International reinsurance broker PWS Holdings has boosted its year-end pre-tax profits by ten per cent to £1.3 million, (up from £1.2m in September 1998).
Group chairman Lord Pearson of Rannoch said the stock exchange-quoted company was confident the progress would continue in 2000.
PWS plans to boost its global presence by opening further distribution channels this year, complementing its new offices in Mexico, the Philippines and Malaysia.
PWS's Malaysian operation, which opened during the Asian economic crisis two years ago, enjoyed income growth of 250% last year.
Peter Smith, group managing director, said PWS has continued to benefit from market consolidation which has reduced competitors.
Nearly all of its London-based and overseas divisions, including international property, treaty division, and professional risks, increased their revenue. The only exception was marine, where revenue remained flat.
Overall, PWS achieved a 17% increase in the underlying volume of its account and a 13.4% rise in its brokerage income.

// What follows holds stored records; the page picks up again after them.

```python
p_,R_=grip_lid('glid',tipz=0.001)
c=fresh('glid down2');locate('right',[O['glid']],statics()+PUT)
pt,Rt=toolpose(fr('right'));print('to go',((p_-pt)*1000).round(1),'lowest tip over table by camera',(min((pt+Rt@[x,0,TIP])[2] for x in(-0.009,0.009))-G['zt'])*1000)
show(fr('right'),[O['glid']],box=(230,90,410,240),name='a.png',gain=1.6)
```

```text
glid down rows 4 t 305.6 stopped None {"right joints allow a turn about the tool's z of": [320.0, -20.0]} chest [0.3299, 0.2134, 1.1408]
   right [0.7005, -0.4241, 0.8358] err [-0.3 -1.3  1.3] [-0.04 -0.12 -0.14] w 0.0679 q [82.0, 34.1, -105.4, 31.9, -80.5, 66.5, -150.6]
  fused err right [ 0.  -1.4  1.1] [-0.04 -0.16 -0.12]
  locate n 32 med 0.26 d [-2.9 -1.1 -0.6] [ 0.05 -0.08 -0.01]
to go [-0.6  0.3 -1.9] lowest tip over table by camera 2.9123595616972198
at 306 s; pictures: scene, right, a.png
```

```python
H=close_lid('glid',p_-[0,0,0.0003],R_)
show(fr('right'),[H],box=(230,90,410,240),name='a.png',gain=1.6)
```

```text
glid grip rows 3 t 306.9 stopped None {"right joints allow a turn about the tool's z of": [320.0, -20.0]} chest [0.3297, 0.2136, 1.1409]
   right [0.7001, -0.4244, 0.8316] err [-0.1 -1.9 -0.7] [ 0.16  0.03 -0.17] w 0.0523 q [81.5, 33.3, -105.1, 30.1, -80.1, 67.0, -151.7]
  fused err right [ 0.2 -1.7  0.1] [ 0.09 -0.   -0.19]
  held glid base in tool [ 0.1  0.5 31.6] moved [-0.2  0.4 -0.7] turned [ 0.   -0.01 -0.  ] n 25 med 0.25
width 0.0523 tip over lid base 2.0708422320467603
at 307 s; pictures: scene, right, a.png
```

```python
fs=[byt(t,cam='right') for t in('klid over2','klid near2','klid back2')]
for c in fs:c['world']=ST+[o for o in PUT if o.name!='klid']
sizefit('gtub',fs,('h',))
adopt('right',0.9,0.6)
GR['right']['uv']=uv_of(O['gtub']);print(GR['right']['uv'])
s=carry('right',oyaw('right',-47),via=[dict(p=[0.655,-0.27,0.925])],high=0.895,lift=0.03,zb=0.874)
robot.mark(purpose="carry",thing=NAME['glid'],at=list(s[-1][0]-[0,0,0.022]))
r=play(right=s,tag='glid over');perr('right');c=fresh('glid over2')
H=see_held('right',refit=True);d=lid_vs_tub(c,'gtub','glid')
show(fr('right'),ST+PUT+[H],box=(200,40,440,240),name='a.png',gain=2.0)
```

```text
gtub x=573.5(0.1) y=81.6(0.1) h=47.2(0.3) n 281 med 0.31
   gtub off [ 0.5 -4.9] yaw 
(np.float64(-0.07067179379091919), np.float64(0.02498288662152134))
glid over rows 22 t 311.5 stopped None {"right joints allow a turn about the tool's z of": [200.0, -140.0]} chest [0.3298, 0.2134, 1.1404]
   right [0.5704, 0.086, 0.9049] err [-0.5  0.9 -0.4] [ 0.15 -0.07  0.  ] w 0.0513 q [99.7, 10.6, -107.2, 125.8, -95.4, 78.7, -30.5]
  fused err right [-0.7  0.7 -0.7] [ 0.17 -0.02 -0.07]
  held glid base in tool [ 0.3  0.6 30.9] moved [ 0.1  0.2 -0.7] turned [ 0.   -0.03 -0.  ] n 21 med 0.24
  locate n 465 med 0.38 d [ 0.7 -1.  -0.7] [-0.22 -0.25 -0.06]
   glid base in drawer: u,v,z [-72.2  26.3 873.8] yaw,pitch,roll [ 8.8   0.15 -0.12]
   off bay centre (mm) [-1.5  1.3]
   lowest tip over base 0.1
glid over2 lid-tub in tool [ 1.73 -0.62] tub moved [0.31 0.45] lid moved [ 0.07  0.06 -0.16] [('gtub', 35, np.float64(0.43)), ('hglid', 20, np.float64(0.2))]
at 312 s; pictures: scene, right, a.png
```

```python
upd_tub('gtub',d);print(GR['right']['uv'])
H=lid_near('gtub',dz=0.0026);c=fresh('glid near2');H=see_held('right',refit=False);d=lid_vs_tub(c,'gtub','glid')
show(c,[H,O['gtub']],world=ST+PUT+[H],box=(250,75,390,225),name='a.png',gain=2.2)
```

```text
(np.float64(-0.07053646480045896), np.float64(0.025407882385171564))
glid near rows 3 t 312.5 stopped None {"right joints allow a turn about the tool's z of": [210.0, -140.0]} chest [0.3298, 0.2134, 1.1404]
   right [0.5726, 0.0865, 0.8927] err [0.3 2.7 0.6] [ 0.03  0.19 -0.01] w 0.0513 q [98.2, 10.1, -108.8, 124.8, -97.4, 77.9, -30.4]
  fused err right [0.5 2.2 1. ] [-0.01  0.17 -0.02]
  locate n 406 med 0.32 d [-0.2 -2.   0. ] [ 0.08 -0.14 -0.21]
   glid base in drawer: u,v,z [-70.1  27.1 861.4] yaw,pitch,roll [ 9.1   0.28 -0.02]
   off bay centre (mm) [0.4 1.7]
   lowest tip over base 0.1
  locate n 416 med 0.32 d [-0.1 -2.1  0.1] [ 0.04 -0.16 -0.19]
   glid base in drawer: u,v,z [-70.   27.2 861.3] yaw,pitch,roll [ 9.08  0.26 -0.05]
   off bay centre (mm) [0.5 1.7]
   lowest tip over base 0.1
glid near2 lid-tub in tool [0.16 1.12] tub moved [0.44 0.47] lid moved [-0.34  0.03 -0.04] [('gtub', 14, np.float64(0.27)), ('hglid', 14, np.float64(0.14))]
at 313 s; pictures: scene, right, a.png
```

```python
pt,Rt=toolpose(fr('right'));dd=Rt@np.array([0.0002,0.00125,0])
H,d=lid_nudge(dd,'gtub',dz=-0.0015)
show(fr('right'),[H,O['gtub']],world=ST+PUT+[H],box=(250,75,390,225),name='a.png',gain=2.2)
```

Smith attributed PWS's success to meeting the reinsurance market's demand for a more aggressive and focused type of specialist broker, able to provide a high-quality service.
This was despite rates in the reinsurance market being kept low by a significant influx of capital in recent months.
The recent renewal season did nothing to convince Smith that rates are improving, except for some parts of the badly affected retrocession market.
He stressed: "We remain confident, however, that even if rates remain low, we can increase our business."
The board has proposed an increased net dividend of 0.85p per share for the full year.
Shares in PWS increased by 0.5p to 18.5p following publication of its results. However this was less than its recent peak of 19p in December 1999.